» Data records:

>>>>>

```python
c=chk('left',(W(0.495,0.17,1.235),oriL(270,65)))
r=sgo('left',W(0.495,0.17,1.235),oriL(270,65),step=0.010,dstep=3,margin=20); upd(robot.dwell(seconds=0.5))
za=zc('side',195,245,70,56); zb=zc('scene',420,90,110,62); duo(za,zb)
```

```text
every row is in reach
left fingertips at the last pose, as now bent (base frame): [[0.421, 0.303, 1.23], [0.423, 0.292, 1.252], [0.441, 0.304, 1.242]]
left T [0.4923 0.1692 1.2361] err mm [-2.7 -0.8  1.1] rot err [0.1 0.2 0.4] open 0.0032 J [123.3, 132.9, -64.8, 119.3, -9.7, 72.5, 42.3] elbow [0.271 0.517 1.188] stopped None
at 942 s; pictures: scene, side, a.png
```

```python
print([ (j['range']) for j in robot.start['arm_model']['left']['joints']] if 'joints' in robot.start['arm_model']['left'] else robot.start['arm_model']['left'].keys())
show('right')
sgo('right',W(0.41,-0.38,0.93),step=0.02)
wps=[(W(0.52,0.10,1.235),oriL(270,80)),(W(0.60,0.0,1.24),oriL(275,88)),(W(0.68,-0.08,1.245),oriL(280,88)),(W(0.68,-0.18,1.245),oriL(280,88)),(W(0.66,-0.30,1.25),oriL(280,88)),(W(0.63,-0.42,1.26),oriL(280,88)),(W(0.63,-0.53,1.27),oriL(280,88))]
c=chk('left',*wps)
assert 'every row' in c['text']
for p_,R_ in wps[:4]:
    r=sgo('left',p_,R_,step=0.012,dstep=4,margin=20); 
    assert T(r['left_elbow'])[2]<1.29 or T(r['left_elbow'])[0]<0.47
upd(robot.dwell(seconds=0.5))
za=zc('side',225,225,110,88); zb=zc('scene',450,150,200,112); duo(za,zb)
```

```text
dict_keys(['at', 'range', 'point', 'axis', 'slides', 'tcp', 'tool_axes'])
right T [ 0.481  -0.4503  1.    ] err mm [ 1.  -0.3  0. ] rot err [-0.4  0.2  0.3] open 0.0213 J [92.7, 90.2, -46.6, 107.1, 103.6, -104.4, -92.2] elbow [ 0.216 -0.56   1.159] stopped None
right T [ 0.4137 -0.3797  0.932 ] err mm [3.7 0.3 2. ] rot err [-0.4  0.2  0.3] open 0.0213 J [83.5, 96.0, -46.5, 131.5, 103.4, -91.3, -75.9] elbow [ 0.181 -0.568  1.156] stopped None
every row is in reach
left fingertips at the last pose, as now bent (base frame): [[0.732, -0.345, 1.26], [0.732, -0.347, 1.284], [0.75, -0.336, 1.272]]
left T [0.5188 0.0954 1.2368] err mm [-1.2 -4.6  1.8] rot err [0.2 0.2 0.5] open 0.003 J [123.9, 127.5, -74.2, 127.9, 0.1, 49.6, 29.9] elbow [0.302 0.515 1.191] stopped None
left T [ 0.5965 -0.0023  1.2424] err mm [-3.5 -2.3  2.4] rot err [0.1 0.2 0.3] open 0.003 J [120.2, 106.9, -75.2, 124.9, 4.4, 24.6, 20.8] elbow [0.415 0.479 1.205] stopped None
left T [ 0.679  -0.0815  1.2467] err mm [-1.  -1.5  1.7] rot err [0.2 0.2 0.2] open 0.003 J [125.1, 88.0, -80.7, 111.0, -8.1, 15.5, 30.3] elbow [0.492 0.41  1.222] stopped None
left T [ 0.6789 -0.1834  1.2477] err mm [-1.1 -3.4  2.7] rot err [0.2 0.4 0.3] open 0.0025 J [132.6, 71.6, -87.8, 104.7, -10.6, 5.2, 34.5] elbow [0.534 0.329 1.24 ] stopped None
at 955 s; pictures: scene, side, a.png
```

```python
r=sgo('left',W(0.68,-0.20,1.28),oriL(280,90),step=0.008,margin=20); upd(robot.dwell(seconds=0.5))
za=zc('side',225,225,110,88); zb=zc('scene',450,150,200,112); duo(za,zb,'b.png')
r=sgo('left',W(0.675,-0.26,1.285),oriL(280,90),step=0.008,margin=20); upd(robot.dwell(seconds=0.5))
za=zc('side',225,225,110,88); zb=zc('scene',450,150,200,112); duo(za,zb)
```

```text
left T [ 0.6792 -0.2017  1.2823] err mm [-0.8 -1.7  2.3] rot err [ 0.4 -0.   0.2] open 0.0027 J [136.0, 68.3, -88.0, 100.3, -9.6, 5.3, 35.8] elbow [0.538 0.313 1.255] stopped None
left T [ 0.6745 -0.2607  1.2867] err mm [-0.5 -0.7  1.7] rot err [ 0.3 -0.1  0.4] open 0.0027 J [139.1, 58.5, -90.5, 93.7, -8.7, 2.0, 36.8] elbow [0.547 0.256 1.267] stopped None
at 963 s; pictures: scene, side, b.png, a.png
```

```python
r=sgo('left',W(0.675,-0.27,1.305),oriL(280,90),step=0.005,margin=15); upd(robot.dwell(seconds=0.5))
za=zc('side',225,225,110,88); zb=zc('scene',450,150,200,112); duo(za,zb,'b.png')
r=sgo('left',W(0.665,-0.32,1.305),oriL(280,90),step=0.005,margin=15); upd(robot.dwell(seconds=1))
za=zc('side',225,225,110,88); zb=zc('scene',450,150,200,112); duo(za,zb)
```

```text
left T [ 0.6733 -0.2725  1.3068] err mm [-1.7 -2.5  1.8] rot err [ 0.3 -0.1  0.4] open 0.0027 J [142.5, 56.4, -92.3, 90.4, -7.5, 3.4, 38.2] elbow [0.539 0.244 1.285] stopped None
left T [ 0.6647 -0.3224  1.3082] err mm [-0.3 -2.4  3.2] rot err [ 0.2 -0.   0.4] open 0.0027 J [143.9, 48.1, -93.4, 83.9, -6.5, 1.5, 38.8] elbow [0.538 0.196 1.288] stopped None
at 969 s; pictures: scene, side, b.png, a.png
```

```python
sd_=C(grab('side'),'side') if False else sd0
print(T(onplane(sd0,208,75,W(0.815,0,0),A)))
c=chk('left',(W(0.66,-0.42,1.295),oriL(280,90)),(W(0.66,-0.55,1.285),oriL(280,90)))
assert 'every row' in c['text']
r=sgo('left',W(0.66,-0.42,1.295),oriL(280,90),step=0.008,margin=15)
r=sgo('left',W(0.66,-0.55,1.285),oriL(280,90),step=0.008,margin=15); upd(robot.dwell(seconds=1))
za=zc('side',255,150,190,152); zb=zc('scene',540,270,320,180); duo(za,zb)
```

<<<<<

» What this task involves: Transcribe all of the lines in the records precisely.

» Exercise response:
```python
c=chk('left',(W(0.495,0.17,1.235),oriL(270,65)))
r=sgo('left',W(0.495,0.17,1.235),oriL(270,65),step=0.010,dstep=3,margin=20); upd(robot.dwell(seconds=0.5))
za=zc('side',195,245,70,56); zb=zc('scene',420,90,110,62); duo(za,zb)
```

```text
every row is in reach
left fingertips at the last pose, as now bent (base frame): [[0.421, 0.303, 1.23], [0.423, 0.292, 1.252], [0.441, 0.304, 1.242]]
left T [0.4923 0.1692 1.2361] err mm [-2.7 -0.8  1.1] rot err [0.1 0.2 0.4] open 0.0032 J [123.3, 132.9, -64.8, 119.3, -9.7, 72.5, 42.3] elbow [0.271 0.517 1.188] stopped None
at 942 s; pictures: scene, side, a.png
```

```python
print([ (j['range']) for j in robot.start['arm_model']['left']['joints']] if 'joints' in robot.start['arm_model']['left'] else robot.start['arm_model']['left'].keys())
show('right')
sgo('right',W(0.41,-0.38,0.93),step=0.02)
wps=[(W(0.52,0.10,1.235),oriL(270,80)),(W(0.60,0.0,1.24),oriL(275,88)),(W(0.68,-0.08,1.245),oriL(280,88)),(W(0.68,-0.18,1.245),oriL(280,88)),(W(0.66,-0.30,1.25),oriL(280,88)),(W(0.63,-0.42,1.26),oriL(280,88)),(W(0.63,-0.53,1.27),oriL(280,88))]
c=chk('left',*wps)
assert 'every row' in c['text']
for p_,R_ in wps[:4]:
    r=sgo('left',p_,R_,step=0.012,dstep=4,margin=20); 
    assert T(r['left_elbow'])[2]<1.29 or T(r['left_elbow'])[0]<0.47
upd(robot.dwell(seconds=0.5))
za=zc('side',225,225,110,88); zb=zc('scene',450,150,200,112); duo(za,zb)
```

```text
dict_keys(['at', 'range', 'point', 'axis', 'slides', 'tcp', 'tool_axes'])
right T [ 0.481  -0.4503  1.    ] err mm [ 1.  -0.3  0. ] rot err [-0.4  0.2  0.3] open 0.0213 J [92.7, 90.2, -46.6, 107.1, 103.6, -104.4, -92.2] elbow [ 0.216 -0.56   1.159] stopped None
right T [ 0.4137 -0.3797  0.932 ] err mm [3.7 0.3 2. ] rot err [-0.4  0.2  0.3] open 0.0213 J [83.5, 96.0, -46.5, 131.5, 103.4, -91.3, -75.9] elbow [ 0.181 -0.568  1.156] stopped None
every row is in reach
left fingertips at the last pose, as now bent (base frame): [[0.732, -0.345, 1.26], [0.732, -0.347, 1.284], [0.75, -0.336, 1.272]]
left T [0.5188 0.0954 1.2368] err mm [-1.2 -4.6  1.8] rot err [0.2 0.2 0.5] open 0.003 J [123.9, 127.5, -74.2, 127.9, 0.1, 49.6, 29.9] elbow [0.302 0.515 1.191] stopped None
left T [ 0.5965 -0.0023  1.2424] err mm [-3.5 -2.3  2.4] rot err [0.1 0.2 0.3] open 0.003 J [120.2, 106.9, -75.2, 124.9, 4.4, 24.6, 20.8] elbow [0.415 0.479 1.205] stopped None
left T [ 0.679  -0.0815  1.2467] err mm [-1.  -1.5  1.7] rot err [0.2 0.2 0.2] open 0.003 J [125.1, 88.0, -80.7, 111.0, -8.1, 15.5, 30.3] elbow [0.492 0.41  1.222] stopped None
left T [ 0.6789 -0.1834  1.2477] err mm [-1.1 -3.4  2.7] rot err [0.2 0.4 0.3] open 0.0025 J [132.6, 71.6, -87.8, 104.7, -10.6, 5.2, 34.5] elbow [0.534 0.329 1.24 ] stopped None
at 955 s; pictures: scene, side, a.png
```

```python
r=sgo('left',W(0.68,-0.20,1.28),oriL(280,90),step=0.008,margin=20); upd(robot.dwell(seconds=0.5))
za=zc('side',225,225,110,88); zb=zc('scene',450,150,200,112); duo(za,zb,'b.png')
r=sgo('left',W(0.675,-0.26,1.285),oriL(280,90),step=0.008,margin=20); upd(robot.dwell(seconds=0.5))
za=zc('side',225,225,110,88); zb=zc('scene',450,150,200,112); duo(za,zb)
```

```text
left T [ 0.6792 -0.2017  1.2823] err mm [-0.8 -1.7  2.3] rot err [ 0.4 -0.   0.2] open 0.0027 J [136.0, 68.3, -88.0, 100.3, -9.6, 5.3, 35.8] elbow [0.538 0.313 1.255] stopped None
left T [ 0.6745 -0.2607  1.2867] err mm [-0.5 -0.7  1.7] rot err [ 0.3 -0.1  0.4] open 0.0027 J [139.1, 58.5, -90.5, 93.7, -8.7, 2.0, 36.8] elbow [0.547 0.256 1.267] stopped None
at 963 s; pictures: scene, side, b.png, a.png
```

```python
r=sgo('left',W(0.675,-0.27,1.305),oriL(280,90),step=0.005,margin=15); upd(robot.dwell(seconds=0.5))
za=zc('side',225,225,110,88); zb=zc('scene',450,150,200,112); duo(za,zb,'b.png')
r=sgo('left',W(0.665,-0.32,1.305),oriL(280,90),step=0.005,margin=15); upd(robot.dwell(seconds=1))
za=zc('side',225,225,110,88); zb=zc('scene',450,150,200,112); duo(za,zb)
```

```text
left T [ 0.6733 -0.2725  1.3068] err mm [-1.7 -2.5  1.8] rot err [ 0.3 -0.1  0.4] open 0.0027 J [142.5, 56.4, -92.3, 90.4, -7.5, 3.4, 38.2] elbow [0.539 0.244 1.285] stopped None
left T [ 0.6647 -0.3224  1.3082] err mm [-0.3 -2.4  3.2] rot err [ 0.2 -0.   0.4] open 0.0027 J [143.9, 48.1, -93.4, 83.9, -6.5, 1.5, 38.8] elbow [0.538 0.196 1.288] stopped None
at 969 s; pictures: scene, side, b.png, a.png
```

```python
sd_=C(grab('side'),'side') if False else sd0
print(T(onplane(sd0,208,75,W(0.815,0,0),A)))
c=chk('left',(W(0.66,-0.42,1.295),oriL(280,90)),(W(0.66,-0.55,1.285),oriL(280,90)))
assert 'every row' in c['text']
r=sgo('left',W(0.66,-0.42,1.295),oriL(280,90),step=0.008,margin=15)
r=sgo('left',W(0.66,-0.55,1.285),oriL(280,90),step=0.008,margin=15); upd(robot.dwell(seconds=1))
za=zc('side',255,150,190,152); zb=zc('scene',540,270,320,180); duo(za,zb)
```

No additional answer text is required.